There’s a version of home listening where you put on closed-back headphones and the sound is technically fine. And there’s another version where you put on open-backs and the music feels like it’s happening in the room with you. The Sennheiser HD 560S belongs firmly in the second category.

Open-back headphones bleed sound in both directions - not ideal for commuting or shared offices - but at home, they offer something closed-backs struggle to replicate: a wide, natural soundstage where instruments exist in space rather than collapsing into a point between your ears. The HD 560S achieves this with Sennheiser’s transducer technology tuned to their “natural” target curve: extended, accurate treble without harshness, controlled bass that doesn’t bloom, and mids that let voices and acoustic instruments render clearly.

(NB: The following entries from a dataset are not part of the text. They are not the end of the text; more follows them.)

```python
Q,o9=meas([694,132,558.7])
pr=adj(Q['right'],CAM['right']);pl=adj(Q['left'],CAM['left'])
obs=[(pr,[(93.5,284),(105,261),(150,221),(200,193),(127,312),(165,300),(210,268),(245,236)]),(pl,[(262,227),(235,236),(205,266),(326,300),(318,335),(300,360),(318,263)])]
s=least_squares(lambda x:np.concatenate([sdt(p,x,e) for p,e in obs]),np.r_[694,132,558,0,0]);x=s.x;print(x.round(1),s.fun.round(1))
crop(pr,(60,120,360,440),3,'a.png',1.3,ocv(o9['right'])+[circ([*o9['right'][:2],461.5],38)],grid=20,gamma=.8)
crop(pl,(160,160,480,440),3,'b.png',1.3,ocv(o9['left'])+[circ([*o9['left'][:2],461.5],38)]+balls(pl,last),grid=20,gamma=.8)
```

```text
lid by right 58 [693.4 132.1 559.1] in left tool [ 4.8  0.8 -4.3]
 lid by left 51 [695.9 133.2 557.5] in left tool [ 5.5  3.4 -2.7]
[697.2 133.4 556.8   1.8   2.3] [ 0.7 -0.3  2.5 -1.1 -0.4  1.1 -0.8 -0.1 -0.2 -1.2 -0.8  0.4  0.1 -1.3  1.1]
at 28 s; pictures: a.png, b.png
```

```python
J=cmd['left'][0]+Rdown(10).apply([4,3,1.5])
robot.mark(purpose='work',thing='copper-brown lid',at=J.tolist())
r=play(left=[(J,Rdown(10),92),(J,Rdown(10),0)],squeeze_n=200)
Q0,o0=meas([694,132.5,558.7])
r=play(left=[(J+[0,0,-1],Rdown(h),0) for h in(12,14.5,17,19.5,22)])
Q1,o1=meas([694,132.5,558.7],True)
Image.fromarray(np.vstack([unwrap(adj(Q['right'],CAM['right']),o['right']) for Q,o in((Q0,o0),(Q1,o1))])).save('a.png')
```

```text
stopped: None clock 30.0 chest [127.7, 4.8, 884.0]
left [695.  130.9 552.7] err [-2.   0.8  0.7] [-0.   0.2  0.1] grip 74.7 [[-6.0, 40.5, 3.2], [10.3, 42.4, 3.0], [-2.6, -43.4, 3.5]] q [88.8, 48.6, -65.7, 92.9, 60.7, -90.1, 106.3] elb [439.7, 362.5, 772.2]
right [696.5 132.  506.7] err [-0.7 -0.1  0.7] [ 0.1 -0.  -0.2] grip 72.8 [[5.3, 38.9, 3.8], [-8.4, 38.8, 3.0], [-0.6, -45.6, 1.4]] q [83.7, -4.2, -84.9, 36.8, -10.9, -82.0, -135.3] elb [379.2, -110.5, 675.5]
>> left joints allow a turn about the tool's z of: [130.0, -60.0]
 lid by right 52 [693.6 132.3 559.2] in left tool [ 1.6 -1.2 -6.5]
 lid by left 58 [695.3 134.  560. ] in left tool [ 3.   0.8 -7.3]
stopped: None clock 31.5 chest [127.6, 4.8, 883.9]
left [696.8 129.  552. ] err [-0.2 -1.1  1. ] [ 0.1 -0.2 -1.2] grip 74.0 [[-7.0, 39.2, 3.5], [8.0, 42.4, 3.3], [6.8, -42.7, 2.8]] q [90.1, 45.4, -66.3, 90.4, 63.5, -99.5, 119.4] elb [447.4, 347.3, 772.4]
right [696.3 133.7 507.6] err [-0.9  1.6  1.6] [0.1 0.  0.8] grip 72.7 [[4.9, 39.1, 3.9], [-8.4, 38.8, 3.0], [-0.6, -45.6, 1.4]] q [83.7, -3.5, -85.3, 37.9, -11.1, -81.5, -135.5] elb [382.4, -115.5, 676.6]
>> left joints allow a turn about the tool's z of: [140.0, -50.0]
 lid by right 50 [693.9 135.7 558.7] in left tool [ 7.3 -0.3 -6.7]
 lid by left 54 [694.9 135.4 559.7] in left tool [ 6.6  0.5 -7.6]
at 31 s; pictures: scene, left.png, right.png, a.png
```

The 120-ohm impedance means you’ll get more from a dedicated headphone amplifier or a DAC with a decent output stage, though they’re driveable from a laptop or phone at lower volumes. The build is utilitarian - matte plastic, fabric headband, oval ear cups - but nothing feels fragile. The cable detaches on both sides using a standard 2.5mm connector, making replacement cheap and straightforward.

At £129, the HD 560S sits at an interesting price: above the enthusiast entry point where quality becomes inconsistent, but well below the tier where diminishing returns starts in earnest. If you listen to music seriously at home and haven’t tried open-backs, this is the pair to start with.